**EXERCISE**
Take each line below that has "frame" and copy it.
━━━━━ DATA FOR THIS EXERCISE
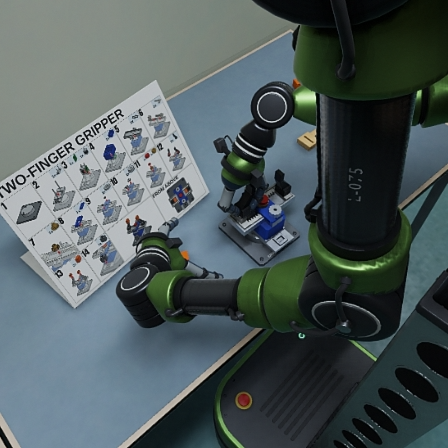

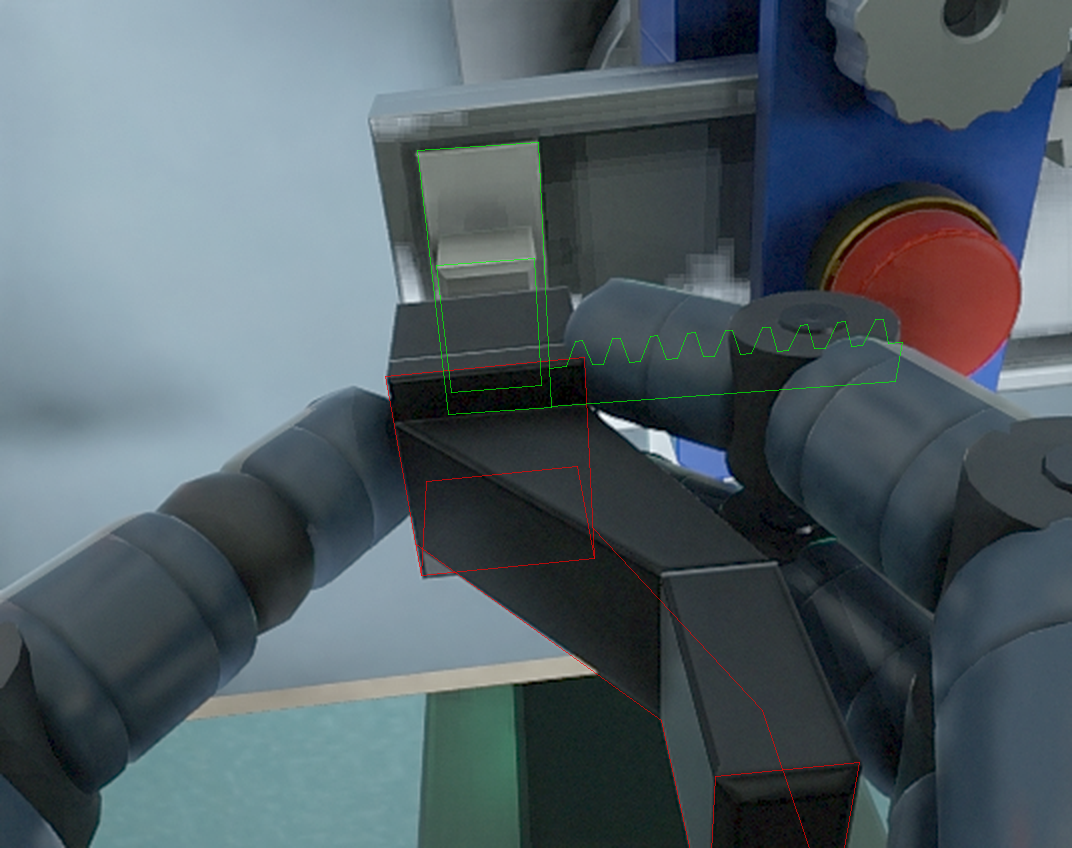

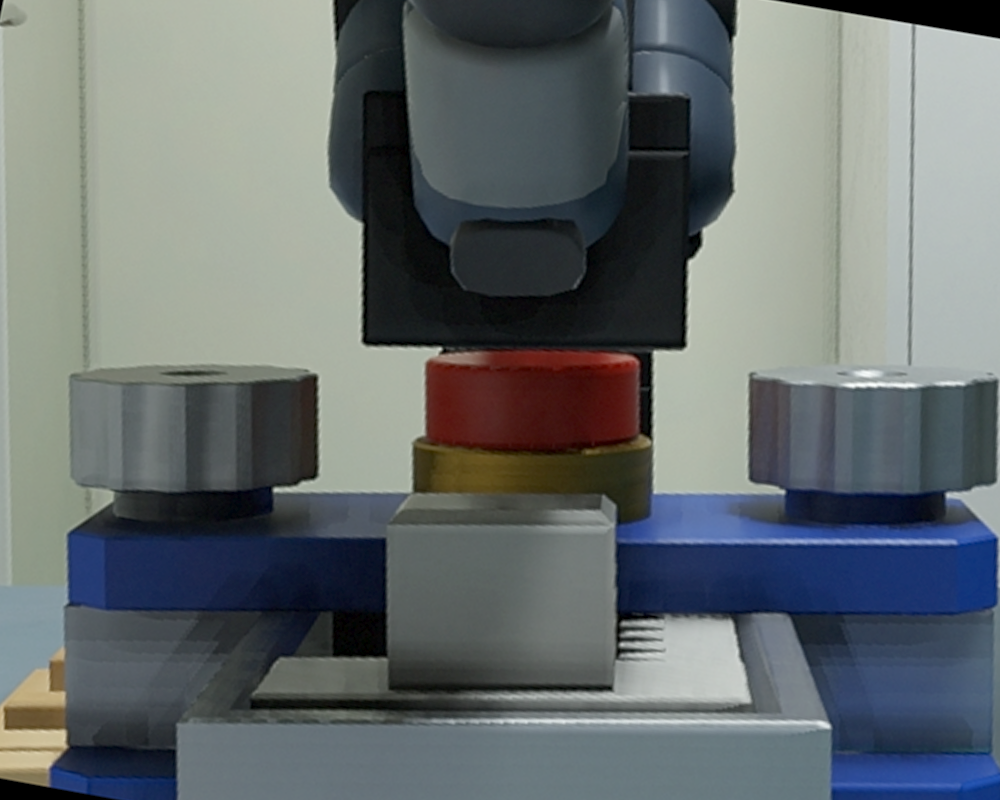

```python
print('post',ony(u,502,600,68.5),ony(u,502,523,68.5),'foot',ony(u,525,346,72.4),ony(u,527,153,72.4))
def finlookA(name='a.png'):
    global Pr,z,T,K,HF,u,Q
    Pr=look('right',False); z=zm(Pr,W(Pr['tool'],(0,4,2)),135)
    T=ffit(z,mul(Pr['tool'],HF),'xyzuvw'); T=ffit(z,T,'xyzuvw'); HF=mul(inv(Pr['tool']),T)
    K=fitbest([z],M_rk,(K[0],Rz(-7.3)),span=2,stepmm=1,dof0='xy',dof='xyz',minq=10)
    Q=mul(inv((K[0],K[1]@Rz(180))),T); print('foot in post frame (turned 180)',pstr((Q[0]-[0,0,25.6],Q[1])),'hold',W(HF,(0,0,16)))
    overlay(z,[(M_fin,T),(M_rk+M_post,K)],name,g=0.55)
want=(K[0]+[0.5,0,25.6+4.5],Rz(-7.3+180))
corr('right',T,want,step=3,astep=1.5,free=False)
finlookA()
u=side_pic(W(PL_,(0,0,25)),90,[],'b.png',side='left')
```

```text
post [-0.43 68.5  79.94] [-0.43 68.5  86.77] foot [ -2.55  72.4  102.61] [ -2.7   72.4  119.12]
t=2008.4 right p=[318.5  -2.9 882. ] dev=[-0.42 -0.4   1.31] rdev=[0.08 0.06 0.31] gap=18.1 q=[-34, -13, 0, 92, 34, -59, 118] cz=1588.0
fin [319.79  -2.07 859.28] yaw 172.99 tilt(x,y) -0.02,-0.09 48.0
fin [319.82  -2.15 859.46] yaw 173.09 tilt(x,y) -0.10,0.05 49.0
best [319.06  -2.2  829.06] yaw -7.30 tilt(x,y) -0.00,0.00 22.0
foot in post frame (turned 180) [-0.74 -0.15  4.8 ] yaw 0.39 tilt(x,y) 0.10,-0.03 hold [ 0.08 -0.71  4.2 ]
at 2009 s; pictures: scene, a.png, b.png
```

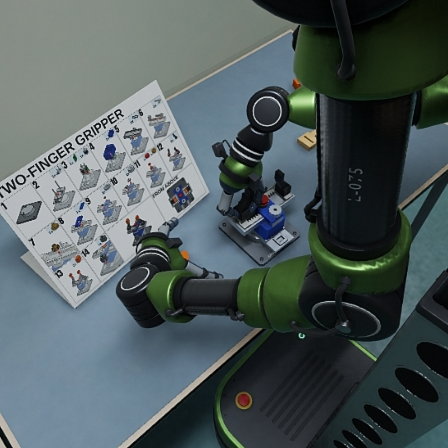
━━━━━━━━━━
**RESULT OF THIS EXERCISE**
    Q=mul(inv((K[0],K[1]@Rz(180))),T); print('foot in post frame (turned 180)',pstr((Q[0]-[0,0,25.6],Q[1])),'hold',W(HF,(0,0,16)))
foot in post frame (turned 180) [-0.74 -0.15  4.8 ] yaw 0.39 tilt(x,y) 0.10,-0.03 hold [ 0.08 -0.71  4.2 ]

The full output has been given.